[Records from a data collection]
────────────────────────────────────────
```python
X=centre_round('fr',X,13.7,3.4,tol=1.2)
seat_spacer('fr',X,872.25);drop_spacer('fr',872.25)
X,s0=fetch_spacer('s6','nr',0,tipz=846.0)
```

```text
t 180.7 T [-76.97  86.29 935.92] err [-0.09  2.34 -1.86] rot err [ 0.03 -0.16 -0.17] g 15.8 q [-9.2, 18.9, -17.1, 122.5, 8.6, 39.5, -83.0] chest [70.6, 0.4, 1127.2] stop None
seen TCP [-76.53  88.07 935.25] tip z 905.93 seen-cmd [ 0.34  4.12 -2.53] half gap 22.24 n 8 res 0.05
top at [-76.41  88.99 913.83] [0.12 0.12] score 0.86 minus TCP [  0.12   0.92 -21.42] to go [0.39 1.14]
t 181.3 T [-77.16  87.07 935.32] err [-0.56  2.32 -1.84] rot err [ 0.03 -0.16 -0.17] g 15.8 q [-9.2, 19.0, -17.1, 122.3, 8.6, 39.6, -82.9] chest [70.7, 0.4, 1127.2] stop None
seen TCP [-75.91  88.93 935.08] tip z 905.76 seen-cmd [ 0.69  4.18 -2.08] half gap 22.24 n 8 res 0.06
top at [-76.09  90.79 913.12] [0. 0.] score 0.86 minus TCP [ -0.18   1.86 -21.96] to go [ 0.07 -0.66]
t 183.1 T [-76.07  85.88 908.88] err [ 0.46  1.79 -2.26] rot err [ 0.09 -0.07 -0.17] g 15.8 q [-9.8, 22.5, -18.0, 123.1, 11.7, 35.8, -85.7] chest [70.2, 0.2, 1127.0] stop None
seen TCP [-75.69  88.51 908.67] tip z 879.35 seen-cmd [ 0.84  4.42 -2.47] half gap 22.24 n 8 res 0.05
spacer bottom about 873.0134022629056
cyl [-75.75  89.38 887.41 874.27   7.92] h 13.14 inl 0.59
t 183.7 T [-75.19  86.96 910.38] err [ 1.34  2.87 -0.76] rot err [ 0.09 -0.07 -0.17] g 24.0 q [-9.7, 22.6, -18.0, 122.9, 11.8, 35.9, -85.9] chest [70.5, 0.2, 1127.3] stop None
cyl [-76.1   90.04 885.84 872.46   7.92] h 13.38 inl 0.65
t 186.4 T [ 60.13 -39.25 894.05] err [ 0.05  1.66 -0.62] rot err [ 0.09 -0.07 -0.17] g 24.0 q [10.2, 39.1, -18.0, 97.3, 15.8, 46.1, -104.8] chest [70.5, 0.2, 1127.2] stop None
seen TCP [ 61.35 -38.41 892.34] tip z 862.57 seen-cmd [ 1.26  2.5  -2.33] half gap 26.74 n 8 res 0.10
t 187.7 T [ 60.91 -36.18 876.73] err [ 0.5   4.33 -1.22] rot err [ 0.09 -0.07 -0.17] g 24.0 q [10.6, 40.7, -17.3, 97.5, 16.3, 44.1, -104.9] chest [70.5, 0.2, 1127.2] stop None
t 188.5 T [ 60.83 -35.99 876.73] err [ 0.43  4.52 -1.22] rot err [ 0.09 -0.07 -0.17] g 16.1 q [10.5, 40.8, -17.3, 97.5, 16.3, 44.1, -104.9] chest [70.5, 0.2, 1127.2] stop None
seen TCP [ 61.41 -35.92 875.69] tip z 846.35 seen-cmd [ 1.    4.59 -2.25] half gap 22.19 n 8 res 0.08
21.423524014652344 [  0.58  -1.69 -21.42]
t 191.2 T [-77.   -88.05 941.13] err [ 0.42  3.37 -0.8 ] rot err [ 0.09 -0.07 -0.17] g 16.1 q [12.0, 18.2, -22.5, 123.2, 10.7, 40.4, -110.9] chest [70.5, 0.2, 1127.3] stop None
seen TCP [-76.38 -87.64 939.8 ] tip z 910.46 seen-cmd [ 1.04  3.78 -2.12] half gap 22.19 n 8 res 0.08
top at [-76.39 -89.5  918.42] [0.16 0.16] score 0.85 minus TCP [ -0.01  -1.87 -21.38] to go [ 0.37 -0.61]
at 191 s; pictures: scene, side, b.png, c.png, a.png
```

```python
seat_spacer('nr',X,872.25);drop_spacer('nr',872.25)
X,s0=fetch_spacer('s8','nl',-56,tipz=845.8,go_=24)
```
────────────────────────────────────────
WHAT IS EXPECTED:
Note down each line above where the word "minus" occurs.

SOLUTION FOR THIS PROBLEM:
top at [-76.41  88.99 913.83] [0.12 0.12] score 0.86 minus TCP [  0.12   0.92 -21.42] to go [0.39 1.14]
top at [-76.09  90.79 913.12] [0. 0.] score 0.86 minus TCP [ -0.18   1.86 -21.96] to go [ 0.07 -0.66]
top at [-76.39 -89.5  918.42] [0.16 0.16] score 0.85 minus TCP [ -0.01  -1.87 -21.38] to go [ 0.37 -0.61]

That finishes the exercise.